Dear Wilhelmus de Wilde,
It's hard to read all essays, and I come to you because of a comment you made to Zenil:
You said "in my opinion there is a difference between Intelligence and Consciousness, with our total intelligence we can construct the LHC, but it is our consciousness that asks always WHY, like a child that won't stop asking WHY, the HOW is the intelligence and the Why our consciousness, the intelligence can be constructed by our (Turing)machines, but the consciousness until now we could not reproduce so this is perhaps not a digital "substance", so not reproducible in the digital way (?), like a piece of art, you can copy it but the copy will never be the original."
I have been frustrated by many fqxi conversations over the failure to distinguish between consciousness and intelligence. We seem to clearly agree.
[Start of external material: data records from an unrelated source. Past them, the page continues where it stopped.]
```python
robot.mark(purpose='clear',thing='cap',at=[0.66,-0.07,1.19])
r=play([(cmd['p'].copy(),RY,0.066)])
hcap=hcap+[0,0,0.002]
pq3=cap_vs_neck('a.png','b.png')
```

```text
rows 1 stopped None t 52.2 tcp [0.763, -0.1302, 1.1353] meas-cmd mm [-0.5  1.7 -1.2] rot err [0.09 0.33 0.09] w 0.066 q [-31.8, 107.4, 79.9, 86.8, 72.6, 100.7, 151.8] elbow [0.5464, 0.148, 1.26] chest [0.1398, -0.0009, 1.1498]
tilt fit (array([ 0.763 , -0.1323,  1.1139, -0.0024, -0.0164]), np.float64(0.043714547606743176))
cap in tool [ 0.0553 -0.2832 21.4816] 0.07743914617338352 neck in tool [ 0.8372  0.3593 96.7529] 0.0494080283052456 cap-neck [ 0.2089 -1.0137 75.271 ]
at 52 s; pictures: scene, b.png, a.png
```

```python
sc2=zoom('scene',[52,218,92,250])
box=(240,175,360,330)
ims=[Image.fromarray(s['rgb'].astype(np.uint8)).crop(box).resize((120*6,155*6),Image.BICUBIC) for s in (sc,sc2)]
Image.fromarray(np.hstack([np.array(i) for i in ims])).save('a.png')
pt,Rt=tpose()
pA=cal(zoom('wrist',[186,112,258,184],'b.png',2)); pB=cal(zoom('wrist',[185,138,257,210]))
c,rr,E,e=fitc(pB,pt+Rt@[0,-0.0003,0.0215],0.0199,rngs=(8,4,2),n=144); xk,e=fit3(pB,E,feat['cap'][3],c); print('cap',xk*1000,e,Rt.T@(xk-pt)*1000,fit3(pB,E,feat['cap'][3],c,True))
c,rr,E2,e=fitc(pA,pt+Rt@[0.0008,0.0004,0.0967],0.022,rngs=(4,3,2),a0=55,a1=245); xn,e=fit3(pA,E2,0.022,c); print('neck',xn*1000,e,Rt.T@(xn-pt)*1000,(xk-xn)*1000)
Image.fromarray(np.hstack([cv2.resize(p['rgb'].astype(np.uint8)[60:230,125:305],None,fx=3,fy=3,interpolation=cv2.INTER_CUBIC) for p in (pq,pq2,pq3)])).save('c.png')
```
Thank you.
I define consciousness as awareness plus volition (free will)
I define intelligence as consciousness plus logic
where by logic I mean the physical logical 'hardware' such as the Turing machine you reference, or the neural connectivity of our brains.
I would invite you to read my essay which is based on the unity of an analog universe that attempts to establish the best correspondence between the model and the whole. It is the sister essay to my previous essay on consciousness.
I agree with a number of statements in your essay, such as: "no separate past, no separate now and no separate future. It is the All in One, the Total Simultaneity." Others, such as Georgina Parry, have developed this or an equivalent perspective in other blogs.
If I understand you correctly, you are positing consciousness in the larger universe, and 'intelligence' in the self-evolved neural computing machinery. This is essentially what I wrote my previous fqxi essay on Fundamental Physics of Consciousness, the sister of my current essay.
To deal with physical reality and consciousness in ten pages is impossible, and there is no chance that our two essays would overlap in every detail, but I think we agree on some key points.
My current essay in this contest is ranked much higher than my previous essay on consciousness, so I hope that you enjoy my essay, and ask if you do to vote for me.
Thank you for writing about consciousness. I am convinced (with Penrose and a few others) that any serious theory of physics must include consciousness.